Como tem um processo pendente no Tribunal de Sesimbra (por tráfico) e porque, já nessa ocasião era considerado perigoso, estando quase sempre acompanhado de pessoas que a polícia considera violentas, a sua extradição reveste-se de inúmeras cautelas. Só chega a Portugal, de automóvel, em Junho de 2004.
No tribunal de Sesimbra é contemplado com o que, na gíria criminal, se designa como "sino grande": uma condenação maior. Neste caso a pena máxima - 25 anos. Mas a sua defesa, tendo conhecimento de um erro processual, faz um pedido de habeas corpus, que é aceite.
Franquelim, também conhecido, entre outros, por Abreu, Fininho e Artista, volta a desaparecer, apesar de ainda ter mais um mandado de captura.
É preciso esperar até ao ano seguinte para voltar a ser detectado. Após inúmeras vigilâncias a familiares e a pessoas próximas, a Judiciária consegue localizá-lo no Brasil.
Será do outro lado do Atlântico que continua, dizem os investigadores da PJ, a liderar uma rede de narcotráfico poderosa. Tão poderosa que estará mesmo na origem da criação de um império imobiliário em Espanha. Em Mijas, próximo de Málaga, a sua filha, um contabilista português e um advogado espanhol, de Marbella, gerem um aldeamento turístico de luxo com 132 apartamentos e avaliado em mais de 42 milhões de euros. Esse dinheiro, dizem os espanhóis, será fruto do narcotráfico.

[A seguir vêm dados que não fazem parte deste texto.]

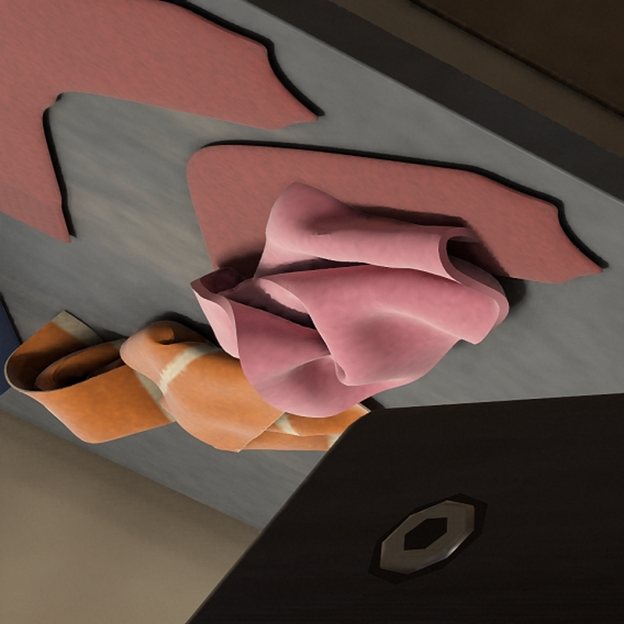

A filha e os dois homens que o acompanham acabam por ser detidos e acusados de branqueamento de capitais. O vasto património imobiliário, propriedade de Franquelim Pereira Lobo, é arrestado.
Agora, com a justiça portuguesa a dizer que o suspeito afinal não traficava droga, este poderia usar esse argumento para, junto das autoridades espanholas, provar a sua inocência no processo de branqueamento de capitais. Existe, no entanto, um poderoso handicap na sua defesa. É que Pereira Lobo já tem cadastro nesse país. Foi em Madrid que a polícia, depois de lhe pedir a identificação, lhe detectou um bilhete de identidade falso, com o nome de Francisco José Caldeira Arraia. Tal crime, parecendo irrisório, é só por si suficiente para validar o processo de branqueamento do aldeamento de Mijas.

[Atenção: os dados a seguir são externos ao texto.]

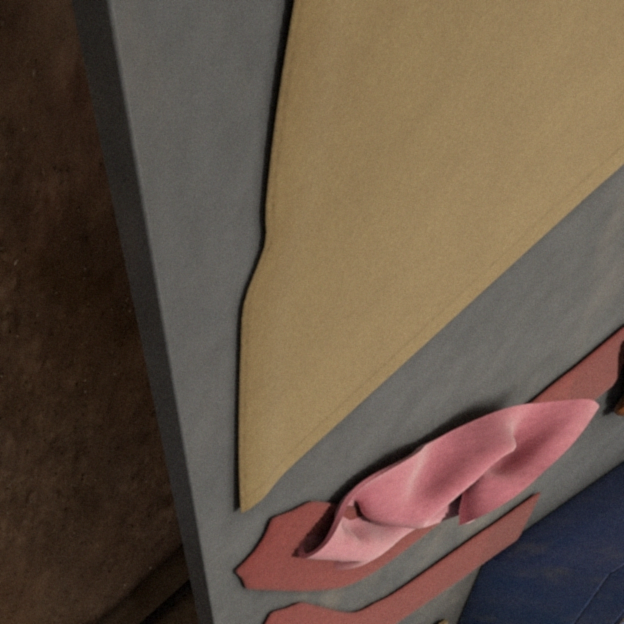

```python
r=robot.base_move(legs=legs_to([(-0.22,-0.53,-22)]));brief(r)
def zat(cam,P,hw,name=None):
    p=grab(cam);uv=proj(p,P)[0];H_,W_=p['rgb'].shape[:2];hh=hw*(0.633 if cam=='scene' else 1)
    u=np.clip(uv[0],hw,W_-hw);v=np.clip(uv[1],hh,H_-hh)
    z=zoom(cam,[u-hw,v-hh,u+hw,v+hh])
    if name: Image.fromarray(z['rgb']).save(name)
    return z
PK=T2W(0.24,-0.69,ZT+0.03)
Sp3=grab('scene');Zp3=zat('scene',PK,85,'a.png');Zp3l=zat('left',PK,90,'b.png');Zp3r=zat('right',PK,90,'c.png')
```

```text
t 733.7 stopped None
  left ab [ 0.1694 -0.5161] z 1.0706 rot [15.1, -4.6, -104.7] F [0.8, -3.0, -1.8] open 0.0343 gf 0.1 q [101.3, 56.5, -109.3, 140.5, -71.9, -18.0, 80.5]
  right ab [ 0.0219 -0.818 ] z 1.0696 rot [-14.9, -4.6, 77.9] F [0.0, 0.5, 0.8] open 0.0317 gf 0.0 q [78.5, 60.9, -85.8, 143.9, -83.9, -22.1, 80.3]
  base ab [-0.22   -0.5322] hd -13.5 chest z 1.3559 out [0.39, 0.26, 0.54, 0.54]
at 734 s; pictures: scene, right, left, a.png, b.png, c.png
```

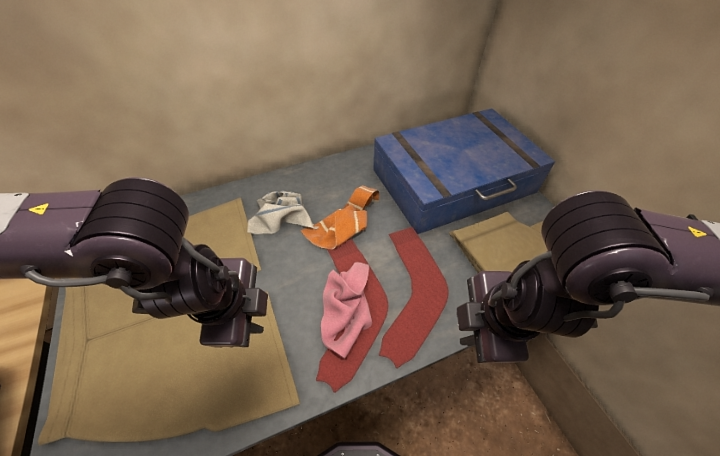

Em Março de 2005, a PJ prepara outra grande operação para recapturar Franquelim Pereira Lobo. Diversos contactos com a polícia brasileira levam à sua localização numa pequena localidade do Estado de Goiás. É seguido de perto por inspectores da DCITE que então já tinham viajado para o Brasil. A proximidade entre o suspeito e os polícias é tão grande que a operação é designada "Tão longe e tão perto".
Franquelim Pereira Lobo é novamente detido. Os tribunais portugueses aguardam-no para o julgar, mas o processo de extradição é complicado e tem riscos. Só chega a Portugal em Outubro do ano passado. No aeroporto de Guarulhos, em São Paulo, onde é embarcado, a polícia brasileira, temendo uma operação de resgate do prisioneiro, monta um dispositivo de segurança com dezenas de elementos armados. Muitos passageiros, vendo o aparato, convencem-se da existência de um atentado terrorista.
O resto da história de Fanquelim Pereira Lobo, o homem de 51 anos que só aos 30 foi "fichado" (anotação na folha de cadastro) pela primeira vez pela polícia, foi escrita esta segunda-feira, quando, na Boa Hora, foi inocentado de uma anterior condenação de 25 anos.
Indiferente à guerra surda instalada nos meios judicial e policial devido à sua libertação, Franquelim Pereira Lobo, natural da freguesia da Vermelha, no Cadaval, pode agora voltar à actividade comercial que tem declarada, mas sabe que os seus passos jamais deixarão de ser vigiados pela polícia. Tem, além do mais, um outro problema grave a resolver: o da detenção da filha, em Espanha, quando do arresto do seu empreendimento turístico.